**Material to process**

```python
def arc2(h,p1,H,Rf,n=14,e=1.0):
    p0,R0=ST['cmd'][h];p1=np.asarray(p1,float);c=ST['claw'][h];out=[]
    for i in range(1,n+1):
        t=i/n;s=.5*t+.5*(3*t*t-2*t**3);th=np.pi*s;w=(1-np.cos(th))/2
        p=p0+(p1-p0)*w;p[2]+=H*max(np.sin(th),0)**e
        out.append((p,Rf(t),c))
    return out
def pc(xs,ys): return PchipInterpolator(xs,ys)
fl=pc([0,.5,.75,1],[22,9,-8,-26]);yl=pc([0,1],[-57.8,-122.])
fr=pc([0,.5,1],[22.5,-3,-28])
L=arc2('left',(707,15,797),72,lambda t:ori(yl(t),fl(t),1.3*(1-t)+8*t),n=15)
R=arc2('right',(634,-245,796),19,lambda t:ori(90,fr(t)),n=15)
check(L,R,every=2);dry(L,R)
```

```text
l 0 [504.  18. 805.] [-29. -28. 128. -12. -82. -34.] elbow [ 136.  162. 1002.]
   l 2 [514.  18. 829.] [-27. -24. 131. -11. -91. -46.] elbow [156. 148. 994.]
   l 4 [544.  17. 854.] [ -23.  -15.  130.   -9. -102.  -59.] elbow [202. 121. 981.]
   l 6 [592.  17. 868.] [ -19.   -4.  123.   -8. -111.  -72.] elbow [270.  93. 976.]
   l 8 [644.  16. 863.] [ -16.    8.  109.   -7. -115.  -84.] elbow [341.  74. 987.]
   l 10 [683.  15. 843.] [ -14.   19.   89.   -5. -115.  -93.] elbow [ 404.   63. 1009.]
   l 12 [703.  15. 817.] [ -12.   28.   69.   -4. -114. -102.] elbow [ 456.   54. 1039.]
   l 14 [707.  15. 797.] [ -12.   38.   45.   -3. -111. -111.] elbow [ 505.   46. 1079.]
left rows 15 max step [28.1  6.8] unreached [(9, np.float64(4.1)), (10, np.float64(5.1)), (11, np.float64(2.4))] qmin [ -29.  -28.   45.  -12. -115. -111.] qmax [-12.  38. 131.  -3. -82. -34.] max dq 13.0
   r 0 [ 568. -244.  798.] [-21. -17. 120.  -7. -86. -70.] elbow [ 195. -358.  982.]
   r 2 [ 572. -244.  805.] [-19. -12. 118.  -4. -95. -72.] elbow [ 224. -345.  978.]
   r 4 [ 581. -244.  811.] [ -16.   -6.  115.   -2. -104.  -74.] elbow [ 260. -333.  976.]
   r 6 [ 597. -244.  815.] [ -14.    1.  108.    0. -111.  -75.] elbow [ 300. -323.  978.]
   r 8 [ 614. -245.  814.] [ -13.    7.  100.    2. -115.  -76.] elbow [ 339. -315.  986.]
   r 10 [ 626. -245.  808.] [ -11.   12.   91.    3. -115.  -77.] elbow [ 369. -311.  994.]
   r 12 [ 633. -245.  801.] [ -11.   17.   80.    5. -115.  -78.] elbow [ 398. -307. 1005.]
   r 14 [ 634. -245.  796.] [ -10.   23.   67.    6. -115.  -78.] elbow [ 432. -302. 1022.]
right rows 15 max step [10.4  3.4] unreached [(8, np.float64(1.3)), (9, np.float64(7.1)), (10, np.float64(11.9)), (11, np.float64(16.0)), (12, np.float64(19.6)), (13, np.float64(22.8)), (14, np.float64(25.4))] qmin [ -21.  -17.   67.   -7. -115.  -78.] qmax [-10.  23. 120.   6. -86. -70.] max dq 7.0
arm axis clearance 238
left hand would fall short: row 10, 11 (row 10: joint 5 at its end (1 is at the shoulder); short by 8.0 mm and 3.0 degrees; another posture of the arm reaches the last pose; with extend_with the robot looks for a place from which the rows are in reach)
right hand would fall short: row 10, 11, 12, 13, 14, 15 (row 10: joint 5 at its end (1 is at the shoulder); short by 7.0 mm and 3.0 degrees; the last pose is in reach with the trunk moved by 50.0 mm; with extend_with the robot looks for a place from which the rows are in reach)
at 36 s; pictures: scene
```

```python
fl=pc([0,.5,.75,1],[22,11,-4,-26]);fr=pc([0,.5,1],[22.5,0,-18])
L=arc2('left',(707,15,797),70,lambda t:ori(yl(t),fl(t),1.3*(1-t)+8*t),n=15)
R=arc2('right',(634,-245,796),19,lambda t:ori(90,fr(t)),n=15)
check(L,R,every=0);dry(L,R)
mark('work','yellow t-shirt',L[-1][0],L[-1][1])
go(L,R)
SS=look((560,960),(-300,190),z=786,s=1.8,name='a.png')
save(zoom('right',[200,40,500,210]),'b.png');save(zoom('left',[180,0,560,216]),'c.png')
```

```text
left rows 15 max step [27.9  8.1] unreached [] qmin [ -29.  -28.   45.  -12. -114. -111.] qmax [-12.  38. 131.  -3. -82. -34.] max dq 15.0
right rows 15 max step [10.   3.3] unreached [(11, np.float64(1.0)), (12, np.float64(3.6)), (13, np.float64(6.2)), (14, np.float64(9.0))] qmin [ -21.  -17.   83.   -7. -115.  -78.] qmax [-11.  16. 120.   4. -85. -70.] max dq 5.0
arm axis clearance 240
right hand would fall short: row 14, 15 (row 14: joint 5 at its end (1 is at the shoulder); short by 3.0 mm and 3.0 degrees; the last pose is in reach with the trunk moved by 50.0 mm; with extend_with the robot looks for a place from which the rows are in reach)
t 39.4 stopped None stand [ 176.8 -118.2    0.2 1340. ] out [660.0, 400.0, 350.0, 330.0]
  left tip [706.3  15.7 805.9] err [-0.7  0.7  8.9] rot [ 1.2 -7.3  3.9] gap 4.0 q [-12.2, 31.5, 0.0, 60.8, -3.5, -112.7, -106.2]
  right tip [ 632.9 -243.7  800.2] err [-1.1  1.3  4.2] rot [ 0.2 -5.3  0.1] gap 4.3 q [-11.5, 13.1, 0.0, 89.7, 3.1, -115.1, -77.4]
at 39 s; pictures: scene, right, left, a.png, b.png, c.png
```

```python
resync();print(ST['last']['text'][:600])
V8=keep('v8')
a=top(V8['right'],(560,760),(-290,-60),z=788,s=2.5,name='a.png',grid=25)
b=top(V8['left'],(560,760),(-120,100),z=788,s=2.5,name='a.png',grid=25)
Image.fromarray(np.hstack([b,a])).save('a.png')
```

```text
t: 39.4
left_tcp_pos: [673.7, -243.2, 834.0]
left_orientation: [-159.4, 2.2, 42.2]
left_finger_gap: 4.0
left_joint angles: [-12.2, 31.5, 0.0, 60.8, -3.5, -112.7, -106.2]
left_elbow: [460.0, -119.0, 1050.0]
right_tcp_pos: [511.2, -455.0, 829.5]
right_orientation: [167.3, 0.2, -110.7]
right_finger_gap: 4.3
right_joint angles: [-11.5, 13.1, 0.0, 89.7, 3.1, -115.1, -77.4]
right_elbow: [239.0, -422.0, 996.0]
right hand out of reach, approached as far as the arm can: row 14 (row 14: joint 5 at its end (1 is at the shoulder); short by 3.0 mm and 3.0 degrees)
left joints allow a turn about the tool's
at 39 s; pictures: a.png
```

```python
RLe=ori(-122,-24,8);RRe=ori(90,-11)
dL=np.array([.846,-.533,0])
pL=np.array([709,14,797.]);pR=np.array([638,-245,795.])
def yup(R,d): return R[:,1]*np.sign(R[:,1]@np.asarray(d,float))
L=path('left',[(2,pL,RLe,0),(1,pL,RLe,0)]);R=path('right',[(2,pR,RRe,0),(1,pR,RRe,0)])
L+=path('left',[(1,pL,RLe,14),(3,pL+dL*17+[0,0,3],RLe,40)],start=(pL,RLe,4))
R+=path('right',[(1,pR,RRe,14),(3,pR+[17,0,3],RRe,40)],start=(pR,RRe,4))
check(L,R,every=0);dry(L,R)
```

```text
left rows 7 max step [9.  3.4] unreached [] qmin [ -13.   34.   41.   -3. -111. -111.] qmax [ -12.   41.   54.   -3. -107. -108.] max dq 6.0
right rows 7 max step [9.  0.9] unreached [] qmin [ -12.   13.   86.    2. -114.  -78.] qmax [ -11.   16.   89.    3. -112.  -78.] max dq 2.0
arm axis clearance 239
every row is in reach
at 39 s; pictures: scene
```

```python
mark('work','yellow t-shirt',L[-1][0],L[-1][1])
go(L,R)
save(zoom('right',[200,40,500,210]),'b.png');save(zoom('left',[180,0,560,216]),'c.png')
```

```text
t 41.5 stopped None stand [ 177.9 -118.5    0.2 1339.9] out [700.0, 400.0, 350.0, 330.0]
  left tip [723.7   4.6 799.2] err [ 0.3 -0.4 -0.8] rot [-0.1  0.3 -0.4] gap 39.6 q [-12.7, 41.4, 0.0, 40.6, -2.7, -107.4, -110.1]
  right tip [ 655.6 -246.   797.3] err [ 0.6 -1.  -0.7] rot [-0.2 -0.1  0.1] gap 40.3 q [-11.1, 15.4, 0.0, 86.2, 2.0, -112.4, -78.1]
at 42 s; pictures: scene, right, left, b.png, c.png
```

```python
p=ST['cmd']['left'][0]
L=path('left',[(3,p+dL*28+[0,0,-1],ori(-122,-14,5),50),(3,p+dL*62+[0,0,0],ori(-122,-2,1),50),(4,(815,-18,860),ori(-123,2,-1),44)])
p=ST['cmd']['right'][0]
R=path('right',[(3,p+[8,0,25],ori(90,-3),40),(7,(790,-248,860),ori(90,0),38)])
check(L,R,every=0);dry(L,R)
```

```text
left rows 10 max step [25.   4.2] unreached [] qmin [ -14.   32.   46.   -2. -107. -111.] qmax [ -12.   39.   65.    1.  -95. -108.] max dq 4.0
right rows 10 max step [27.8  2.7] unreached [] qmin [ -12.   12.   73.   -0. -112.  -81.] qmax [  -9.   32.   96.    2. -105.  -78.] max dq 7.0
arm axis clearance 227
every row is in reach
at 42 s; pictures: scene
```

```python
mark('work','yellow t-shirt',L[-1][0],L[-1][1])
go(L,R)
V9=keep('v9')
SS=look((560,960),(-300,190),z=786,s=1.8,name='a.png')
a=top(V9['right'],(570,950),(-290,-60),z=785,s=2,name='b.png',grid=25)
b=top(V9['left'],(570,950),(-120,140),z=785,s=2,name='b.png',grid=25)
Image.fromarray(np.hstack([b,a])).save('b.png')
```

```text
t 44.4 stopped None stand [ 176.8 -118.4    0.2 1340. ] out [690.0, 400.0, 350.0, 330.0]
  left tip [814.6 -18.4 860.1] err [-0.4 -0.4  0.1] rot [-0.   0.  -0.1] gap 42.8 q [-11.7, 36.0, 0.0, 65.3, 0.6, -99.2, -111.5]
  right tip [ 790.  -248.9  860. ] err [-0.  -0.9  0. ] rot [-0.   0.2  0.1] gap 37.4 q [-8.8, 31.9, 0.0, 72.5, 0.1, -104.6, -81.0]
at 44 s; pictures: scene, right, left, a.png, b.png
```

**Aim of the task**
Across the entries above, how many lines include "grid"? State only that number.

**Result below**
4